Quote: How can you test how collinear two segments are?

One way is to normalize them (which isn't strictly necessary, but can make the results more consistent), and then take the 'perp dot product' of the two normalized vectors. If the result is below some threshold, they can be considered colinear (what makes for a good threshold value depends on the context).

Quote: I've been playing with the switches in triangle and got this as my third try.
http://yfrog.com/10thirdtryp

I would try that again, using the original switches in the code I sent you (I'm not sure what switches you're using, but it doesn't look like you're getting a constrained triangulation).

Quote: Let's see. The graph would be a list of each triangle and the triangles each is connected to(Pointers to which ones it is connected)? The cost of the adjacent triangles would be the distance between both centers?

You can do it that way, but IMX it's more effective to place the nodes at the midpoints of unconstrained edges, rather than at the triangle centers. Using the triangle centers as nodes and applying some simple line-of-sight path smoothing once the path is constructed may be perfectly sufficient though, so you could certainly try that first and see how well it works.

Edit: Alright left image with culling(Using the perp dot product), right image without. On both I removed the vertices that were too close. I know there isn't much difference, unfortunately the more I increase the threshold the more it eats away at the geometry.
http://yfrog.com/52cullingp

The edges should be weighted according to the distance between which two node points?

[Edited by - Antonym on September 12, 2009 6:26:35 PM]

I was able to put something together although I am not sure how right I got it, trying to change a grid based pathfinding A* to a navigation mesh one.
The algorithm goes like this.
I find the triangle where the ship is and set it as the current node, then I calculate the G cost and H cost of its neighbors. G cost is the distance between the node position and the center of the triangle edge leading to the neighbor. The one with the lowest F cost becomes the new node(and the center of the edge the new node position), old triangle is added to a closed list so as to not be considered again. The process repeats until the triangle containing the target position is added to the closed list. Each node position is added to a vector(including the start and target positions). On each update a check is made to see if the ship has reached its next point in the vector, if it has it is deleted from the vector.

This was the result. Green squares mark the path.
http://yfrog.com/12navtryp

Have I missed anything? Did I misunderstand something? Suggestions? Are there better ways to get each new point along the way? Going straight for each edge center seemed to cause the ship to go an unecessary distance near the end.

[Edited by - Antonym on September 15, 2009 9:55:34 PM]
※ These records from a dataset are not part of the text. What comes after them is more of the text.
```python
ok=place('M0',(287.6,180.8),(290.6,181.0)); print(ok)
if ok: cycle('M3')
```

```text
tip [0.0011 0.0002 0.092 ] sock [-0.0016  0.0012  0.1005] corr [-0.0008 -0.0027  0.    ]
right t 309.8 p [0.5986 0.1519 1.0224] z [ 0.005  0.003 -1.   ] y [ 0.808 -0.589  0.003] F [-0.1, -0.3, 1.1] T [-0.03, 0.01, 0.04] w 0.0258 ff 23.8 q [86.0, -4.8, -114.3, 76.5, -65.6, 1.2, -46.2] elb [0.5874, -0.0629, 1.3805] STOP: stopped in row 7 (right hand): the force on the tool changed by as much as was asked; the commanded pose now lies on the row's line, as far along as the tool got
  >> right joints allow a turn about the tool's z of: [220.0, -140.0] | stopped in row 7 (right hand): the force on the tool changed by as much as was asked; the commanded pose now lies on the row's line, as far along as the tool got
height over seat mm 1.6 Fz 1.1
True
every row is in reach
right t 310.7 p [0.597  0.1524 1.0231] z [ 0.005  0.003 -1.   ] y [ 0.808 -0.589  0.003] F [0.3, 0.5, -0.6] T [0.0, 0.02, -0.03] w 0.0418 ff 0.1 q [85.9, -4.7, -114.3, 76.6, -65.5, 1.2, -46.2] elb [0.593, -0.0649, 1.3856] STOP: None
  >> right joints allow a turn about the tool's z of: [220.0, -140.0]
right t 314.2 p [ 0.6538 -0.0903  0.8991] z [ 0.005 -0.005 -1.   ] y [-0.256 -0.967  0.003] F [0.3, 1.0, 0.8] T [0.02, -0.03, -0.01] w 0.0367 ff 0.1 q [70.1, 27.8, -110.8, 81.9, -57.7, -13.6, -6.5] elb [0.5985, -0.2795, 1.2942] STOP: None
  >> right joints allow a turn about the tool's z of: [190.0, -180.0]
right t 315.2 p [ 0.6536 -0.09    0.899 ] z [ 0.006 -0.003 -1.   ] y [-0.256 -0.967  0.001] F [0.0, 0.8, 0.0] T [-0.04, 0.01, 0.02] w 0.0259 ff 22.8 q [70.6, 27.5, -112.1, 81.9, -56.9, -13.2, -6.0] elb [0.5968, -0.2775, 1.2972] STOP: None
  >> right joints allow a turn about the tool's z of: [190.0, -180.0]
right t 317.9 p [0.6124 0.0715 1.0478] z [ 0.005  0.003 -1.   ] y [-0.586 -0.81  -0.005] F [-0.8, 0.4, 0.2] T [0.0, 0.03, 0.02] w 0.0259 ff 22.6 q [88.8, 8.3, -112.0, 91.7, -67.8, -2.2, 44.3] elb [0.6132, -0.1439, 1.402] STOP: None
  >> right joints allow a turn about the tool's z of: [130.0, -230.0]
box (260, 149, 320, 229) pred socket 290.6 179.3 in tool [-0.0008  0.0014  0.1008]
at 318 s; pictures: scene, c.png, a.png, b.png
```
Quote: I was able to put something together although I am not sure how right I got it, trying to change a grid based pathfinding A* to a navigation mesh one.
The algorithm goes like this.
I find the triangle where the ship is and set it as the current node, then I calculate the G cost and H cost of its neighbors. G cost is the distance between the node position and the center of the triangle edge leading to the neighbor. The one with the lowest F cost becomes the new node(and the center of the edge the new node position), old triangle is added to a closed list so as to not be considered again. The process repeats until the triangle containing the target position is added to the closed list. Each node position is added to a vector(including the start and target positions). On each update a check is made to see if the ship has reached its next point in the vector, if it has it is deleted from the vector.

This was the result.
http://yfrog.com/12navtryp

I can't tell you if your implementation of A* is correct, but the path shown in your image certainly looks like it might be the shortest path (it seems the length would be similar going around the other way, but I can't tell by looking which path would be shorter).

As for the start and end points, my own approach is to temporarily add them as nodes in the graph; then, the search algorithm will just do the 'right thing' with respect to which triangle edge the first path edge connects to.

Quote: Going straight for each edge center seemed to cause the ship to go an unecessary distance near the end.

The usual solution is to apply a path smoothing algorithm of some sort once the (rough) path has been built. (The simplest such algorithm to apply would probably be line-of-sight-based node removal.)